Amen Allah Tissaoui

Personal information
- Nationality: Tunisian
- Born: 9 November 2004 (age 21) Jendouba, Tunisia

Sport
- Sport: Para-athletics
- Disability class: F37
- Event: Middle-distance running

Medal record
Men's para-athletics
Representing Tunisia
Paralympic Games
| Gold medal – first place | 2024 Paris | 1500 m T38 |
| Bronze medal – third place | 2024 Paris | 400 m T37 |
World Championships
| Gold medal – first place | 2024 Kobe | 1500 m T38 |
| Silver medal – second place | 2025 New Delhi | 1500 m T38 |
| Bronze medal – third place | 2024 Kobe | 400 m T37 |

= Amen Allah Tissaoui =

Tunisian Paralympic athlete (born 2004)

Amen Allah Tissaoui (born 9 November 2004) is a Tunisian para-athlete who specializes in middle-distance running.
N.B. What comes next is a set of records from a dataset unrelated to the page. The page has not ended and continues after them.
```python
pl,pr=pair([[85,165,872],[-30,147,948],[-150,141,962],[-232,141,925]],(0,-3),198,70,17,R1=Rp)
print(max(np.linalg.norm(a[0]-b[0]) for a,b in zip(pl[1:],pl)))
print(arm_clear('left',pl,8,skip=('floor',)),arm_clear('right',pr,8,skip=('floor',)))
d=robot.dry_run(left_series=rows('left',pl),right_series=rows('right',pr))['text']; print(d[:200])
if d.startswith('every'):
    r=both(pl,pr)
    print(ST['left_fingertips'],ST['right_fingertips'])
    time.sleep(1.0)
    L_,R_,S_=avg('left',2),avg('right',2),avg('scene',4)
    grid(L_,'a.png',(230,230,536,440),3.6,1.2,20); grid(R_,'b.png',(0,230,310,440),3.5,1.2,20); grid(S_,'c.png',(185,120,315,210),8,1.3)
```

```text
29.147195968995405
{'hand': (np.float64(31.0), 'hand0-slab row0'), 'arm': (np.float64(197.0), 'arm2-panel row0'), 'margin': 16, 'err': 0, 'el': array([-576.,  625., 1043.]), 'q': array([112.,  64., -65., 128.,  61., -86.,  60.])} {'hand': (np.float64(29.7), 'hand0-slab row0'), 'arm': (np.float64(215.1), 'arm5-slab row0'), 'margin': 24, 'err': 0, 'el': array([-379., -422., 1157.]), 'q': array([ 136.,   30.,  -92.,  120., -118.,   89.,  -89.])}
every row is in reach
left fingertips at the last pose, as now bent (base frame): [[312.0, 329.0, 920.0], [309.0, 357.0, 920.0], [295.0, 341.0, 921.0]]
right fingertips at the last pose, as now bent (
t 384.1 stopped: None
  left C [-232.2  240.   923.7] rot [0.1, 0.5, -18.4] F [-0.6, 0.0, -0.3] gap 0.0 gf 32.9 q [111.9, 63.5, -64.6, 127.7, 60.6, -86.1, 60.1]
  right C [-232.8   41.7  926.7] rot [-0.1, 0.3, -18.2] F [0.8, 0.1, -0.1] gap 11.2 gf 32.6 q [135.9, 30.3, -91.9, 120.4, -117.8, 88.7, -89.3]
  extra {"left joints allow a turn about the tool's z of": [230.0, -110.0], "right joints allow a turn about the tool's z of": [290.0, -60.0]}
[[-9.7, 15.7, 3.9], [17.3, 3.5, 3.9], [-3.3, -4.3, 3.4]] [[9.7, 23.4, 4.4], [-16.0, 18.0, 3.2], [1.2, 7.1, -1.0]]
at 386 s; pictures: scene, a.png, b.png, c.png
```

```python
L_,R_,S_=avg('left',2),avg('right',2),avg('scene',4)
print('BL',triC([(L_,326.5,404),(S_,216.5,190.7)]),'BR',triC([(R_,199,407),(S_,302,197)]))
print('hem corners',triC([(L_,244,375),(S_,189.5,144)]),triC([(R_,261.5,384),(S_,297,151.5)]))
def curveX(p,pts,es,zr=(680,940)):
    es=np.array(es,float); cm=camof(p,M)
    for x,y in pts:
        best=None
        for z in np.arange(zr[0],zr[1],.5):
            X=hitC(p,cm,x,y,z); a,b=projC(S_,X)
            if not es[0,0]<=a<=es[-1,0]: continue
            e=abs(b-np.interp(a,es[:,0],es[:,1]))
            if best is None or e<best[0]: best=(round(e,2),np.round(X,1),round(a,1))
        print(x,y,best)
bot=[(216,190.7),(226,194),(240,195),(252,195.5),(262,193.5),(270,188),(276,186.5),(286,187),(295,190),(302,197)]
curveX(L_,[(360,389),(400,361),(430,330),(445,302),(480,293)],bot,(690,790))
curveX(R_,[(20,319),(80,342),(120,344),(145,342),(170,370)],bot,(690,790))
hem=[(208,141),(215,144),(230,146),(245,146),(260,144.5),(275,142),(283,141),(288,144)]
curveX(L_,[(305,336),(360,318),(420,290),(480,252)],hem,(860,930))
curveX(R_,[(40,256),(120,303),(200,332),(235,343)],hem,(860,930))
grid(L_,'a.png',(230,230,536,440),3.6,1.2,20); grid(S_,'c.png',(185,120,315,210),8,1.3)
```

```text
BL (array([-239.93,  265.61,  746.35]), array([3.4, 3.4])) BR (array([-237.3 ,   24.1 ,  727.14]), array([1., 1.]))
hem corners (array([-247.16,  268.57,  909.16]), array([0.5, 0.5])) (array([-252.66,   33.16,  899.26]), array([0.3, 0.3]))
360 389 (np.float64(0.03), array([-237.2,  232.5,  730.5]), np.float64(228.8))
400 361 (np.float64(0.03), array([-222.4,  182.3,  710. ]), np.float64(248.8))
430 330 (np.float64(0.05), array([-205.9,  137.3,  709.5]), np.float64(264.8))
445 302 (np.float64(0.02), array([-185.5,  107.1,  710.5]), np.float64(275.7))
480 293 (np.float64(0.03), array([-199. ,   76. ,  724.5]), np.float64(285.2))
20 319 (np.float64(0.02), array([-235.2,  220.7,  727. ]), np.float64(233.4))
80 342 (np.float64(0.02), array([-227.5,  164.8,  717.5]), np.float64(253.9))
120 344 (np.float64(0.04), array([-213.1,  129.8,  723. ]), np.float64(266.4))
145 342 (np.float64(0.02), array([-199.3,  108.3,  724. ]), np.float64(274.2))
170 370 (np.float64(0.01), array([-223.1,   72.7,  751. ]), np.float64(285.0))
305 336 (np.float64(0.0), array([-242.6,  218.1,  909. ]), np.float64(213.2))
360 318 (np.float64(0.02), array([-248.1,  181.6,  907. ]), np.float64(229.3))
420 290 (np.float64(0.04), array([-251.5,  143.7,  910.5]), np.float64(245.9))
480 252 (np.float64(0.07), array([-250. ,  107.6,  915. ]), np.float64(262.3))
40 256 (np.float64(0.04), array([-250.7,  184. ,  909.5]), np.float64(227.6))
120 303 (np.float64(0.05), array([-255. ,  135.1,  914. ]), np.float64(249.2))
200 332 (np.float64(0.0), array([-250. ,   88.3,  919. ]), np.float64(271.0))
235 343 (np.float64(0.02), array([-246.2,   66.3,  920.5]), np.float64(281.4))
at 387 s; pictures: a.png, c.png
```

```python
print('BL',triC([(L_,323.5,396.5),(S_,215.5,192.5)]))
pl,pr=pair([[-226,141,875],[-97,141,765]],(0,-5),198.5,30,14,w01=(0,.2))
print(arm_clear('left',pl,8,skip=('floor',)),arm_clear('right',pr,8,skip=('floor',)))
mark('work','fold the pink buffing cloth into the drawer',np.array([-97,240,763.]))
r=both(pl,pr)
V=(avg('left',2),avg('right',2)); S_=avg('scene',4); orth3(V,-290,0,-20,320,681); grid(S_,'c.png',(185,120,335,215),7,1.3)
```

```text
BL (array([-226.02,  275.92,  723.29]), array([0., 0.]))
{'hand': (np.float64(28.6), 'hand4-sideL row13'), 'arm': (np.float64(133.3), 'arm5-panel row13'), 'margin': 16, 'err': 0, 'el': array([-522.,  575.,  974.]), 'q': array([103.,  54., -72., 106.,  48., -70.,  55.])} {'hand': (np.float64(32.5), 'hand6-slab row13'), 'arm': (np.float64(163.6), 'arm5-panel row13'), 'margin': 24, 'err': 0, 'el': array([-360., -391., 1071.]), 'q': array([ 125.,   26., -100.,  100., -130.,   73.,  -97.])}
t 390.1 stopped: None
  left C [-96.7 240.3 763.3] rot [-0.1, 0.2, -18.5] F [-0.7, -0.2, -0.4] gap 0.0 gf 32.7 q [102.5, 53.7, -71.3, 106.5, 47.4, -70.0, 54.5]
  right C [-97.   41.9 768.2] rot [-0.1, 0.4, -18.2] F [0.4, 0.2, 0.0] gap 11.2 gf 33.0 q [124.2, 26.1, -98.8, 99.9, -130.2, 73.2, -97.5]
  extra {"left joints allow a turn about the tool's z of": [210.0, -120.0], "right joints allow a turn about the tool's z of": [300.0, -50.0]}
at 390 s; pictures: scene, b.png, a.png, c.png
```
He represented Tunisia at the 2024 Summer Paralympics.

==Career==
In May 2024, Tissaoui competed at the 2024 World Para Athletics Championships and won a gold medal in the 1500 metres T38 and a bronze medal in the 400 metres T37 events. He then represented Tunisia at the 2024 Summer Paralympics and won a bronze medal in the 1500 metres T37 event.